The Registrant is currently conducting similar negotiations pertaining to
Vista International, Inc., a wholly owned subsidiary involved in the travel
industry ("Vista"), based on perceived material inaccuracies in the financial
statements it provided to the Registrant and on which its valuation was based.
The Registrant believes that an agreement has been reached but based on demands
by at least one of the officers of Vista (who was also a former stockholder),
and information pertaining to Vista's undisclosed future plans, no assurances
can currently be provided as to whether or not the matter can be amicably
resolved.
The Registrant's decisions concerning Trilogy and Vista are based on the
concurrence of its board of directors with Yankees' observation that:
* The Registrant's resources should be concentrated on its existing
operations;
* That operations that do not perform within acceptable projection
parameters, or, where information provided pursuant to acquisition
agreements was materially inaccurate without acceptable explanations;
should be promptly disposed of or discontinued; and
* That previous investment decisions should not materially affect
decisions to continue investing capital in businesses where current and
future prospects do not independently justify such expenditures.

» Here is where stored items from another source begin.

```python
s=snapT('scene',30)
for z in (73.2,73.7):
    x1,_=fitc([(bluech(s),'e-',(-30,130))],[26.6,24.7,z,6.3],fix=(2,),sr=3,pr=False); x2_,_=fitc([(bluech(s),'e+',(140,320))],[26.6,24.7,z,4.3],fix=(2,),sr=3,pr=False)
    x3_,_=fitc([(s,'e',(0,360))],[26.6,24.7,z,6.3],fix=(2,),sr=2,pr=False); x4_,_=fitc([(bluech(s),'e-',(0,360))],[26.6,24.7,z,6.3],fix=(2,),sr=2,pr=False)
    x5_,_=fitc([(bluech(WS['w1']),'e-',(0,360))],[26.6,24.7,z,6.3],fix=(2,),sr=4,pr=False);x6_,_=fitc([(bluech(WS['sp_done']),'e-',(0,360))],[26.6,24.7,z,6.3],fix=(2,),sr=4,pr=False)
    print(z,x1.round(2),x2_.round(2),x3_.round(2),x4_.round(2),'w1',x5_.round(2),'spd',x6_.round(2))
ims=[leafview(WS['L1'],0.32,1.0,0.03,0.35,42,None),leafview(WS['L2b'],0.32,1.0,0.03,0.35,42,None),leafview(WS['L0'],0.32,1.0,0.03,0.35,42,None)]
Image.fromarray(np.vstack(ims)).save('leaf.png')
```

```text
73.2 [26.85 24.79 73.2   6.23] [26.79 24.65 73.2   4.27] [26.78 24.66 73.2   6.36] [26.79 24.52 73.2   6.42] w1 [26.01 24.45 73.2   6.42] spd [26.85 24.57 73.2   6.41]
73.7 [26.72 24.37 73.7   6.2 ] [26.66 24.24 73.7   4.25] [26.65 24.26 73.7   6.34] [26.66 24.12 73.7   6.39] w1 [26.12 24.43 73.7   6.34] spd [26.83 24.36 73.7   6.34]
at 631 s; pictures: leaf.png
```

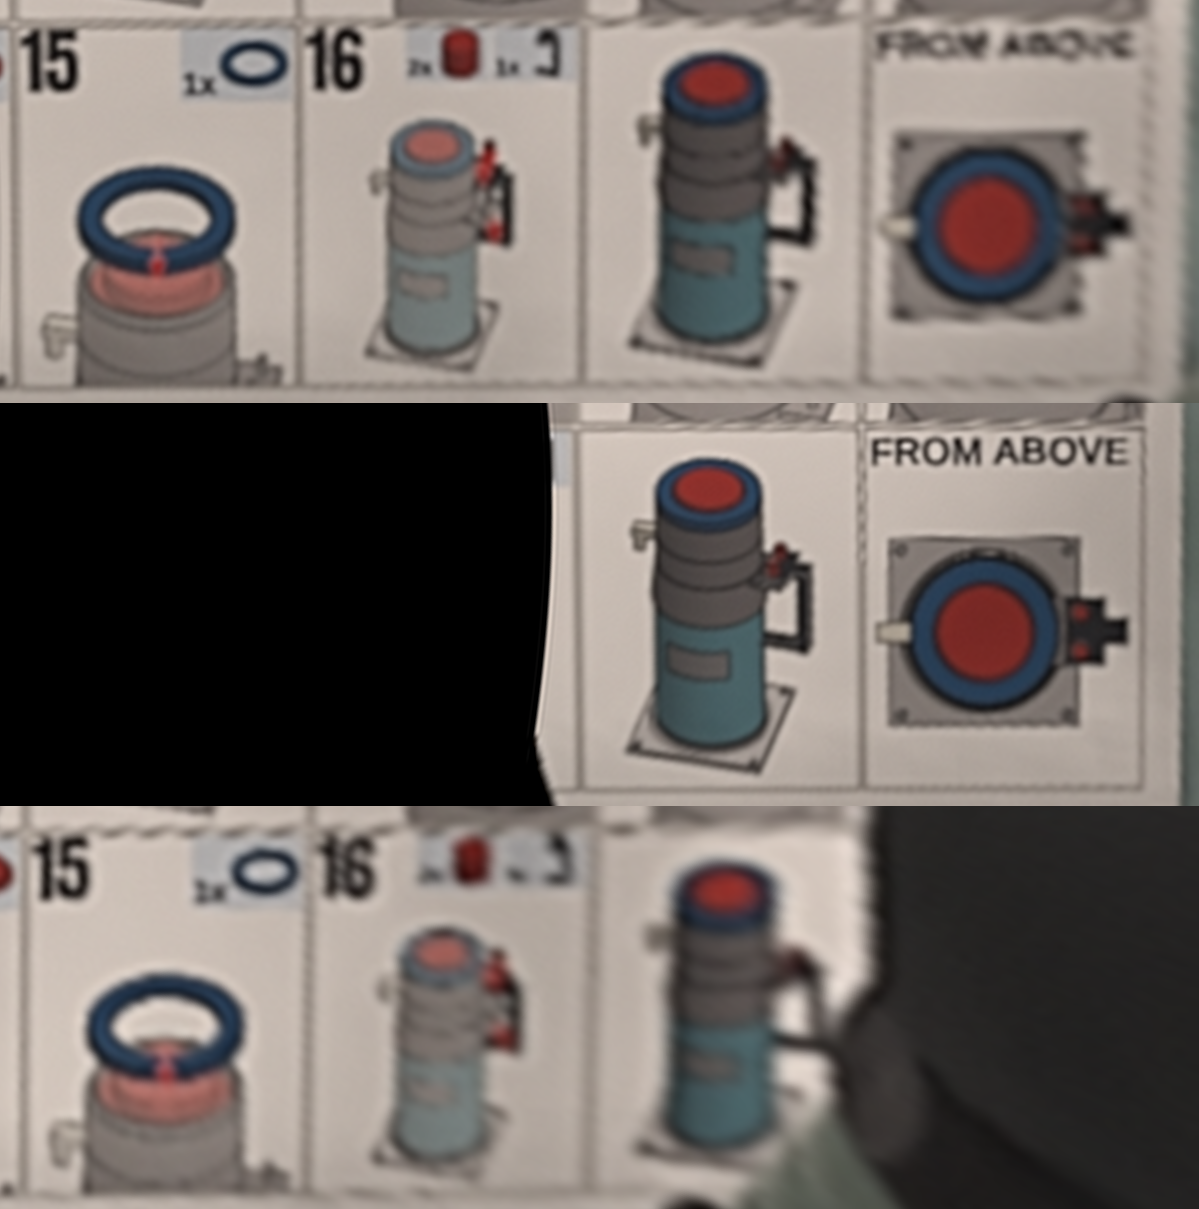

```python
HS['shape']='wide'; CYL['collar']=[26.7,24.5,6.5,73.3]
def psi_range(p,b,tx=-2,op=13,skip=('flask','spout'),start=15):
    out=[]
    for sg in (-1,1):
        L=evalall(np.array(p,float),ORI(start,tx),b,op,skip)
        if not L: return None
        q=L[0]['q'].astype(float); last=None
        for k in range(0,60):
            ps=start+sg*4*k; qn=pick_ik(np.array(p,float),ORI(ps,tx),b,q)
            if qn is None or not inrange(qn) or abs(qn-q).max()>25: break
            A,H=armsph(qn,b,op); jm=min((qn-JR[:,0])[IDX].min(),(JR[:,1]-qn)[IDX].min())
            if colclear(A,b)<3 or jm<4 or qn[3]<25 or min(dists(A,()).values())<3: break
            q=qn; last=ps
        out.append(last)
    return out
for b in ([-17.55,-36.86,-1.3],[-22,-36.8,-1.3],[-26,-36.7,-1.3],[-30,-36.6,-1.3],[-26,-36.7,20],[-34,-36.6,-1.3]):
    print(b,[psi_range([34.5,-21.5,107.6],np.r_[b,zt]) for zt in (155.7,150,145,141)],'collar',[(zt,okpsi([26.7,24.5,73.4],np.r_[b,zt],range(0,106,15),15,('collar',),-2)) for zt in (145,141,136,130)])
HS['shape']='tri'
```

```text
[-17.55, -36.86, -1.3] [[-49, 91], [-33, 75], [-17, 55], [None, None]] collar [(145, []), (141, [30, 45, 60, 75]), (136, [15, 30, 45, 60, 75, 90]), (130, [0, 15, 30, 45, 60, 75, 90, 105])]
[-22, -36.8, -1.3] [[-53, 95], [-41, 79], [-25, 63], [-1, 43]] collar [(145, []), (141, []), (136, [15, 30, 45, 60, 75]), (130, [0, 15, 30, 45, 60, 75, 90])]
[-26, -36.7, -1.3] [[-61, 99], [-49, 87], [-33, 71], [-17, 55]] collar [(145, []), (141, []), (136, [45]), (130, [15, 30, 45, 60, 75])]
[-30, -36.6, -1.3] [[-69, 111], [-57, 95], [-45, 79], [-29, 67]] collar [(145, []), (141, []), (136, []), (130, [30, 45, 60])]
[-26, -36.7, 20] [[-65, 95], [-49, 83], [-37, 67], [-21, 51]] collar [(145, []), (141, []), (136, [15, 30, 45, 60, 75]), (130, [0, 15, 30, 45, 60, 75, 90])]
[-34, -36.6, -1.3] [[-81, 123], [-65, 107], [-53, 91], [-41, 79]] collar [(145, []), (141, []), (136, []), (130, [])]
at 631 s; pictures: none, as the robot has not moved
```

The Private Securities Litigation Reform Act of 1995 provides a "safe
harbor" for forward-looking statements. Certain of the statements contained
herein, which are not historical facts, are forward-looking statements with
respect to events, the occurrence of which involve risks and uncertainties.
These forward-looking statements may be impacted, either positively or
negatively, by various factors. Information concerning potential factors that
could affect the Registrant is detailed from time to time in the Registrant's
reports filed with the Commission. This report contains "forward looking
statements" relating to the Registrant's current expectations and beliefs. These
include statements concerning operations, performance, financial condition and
anticipated growth. For this purpose, any statements contained in this report
that are not statements of historical fact are forward-looking statements.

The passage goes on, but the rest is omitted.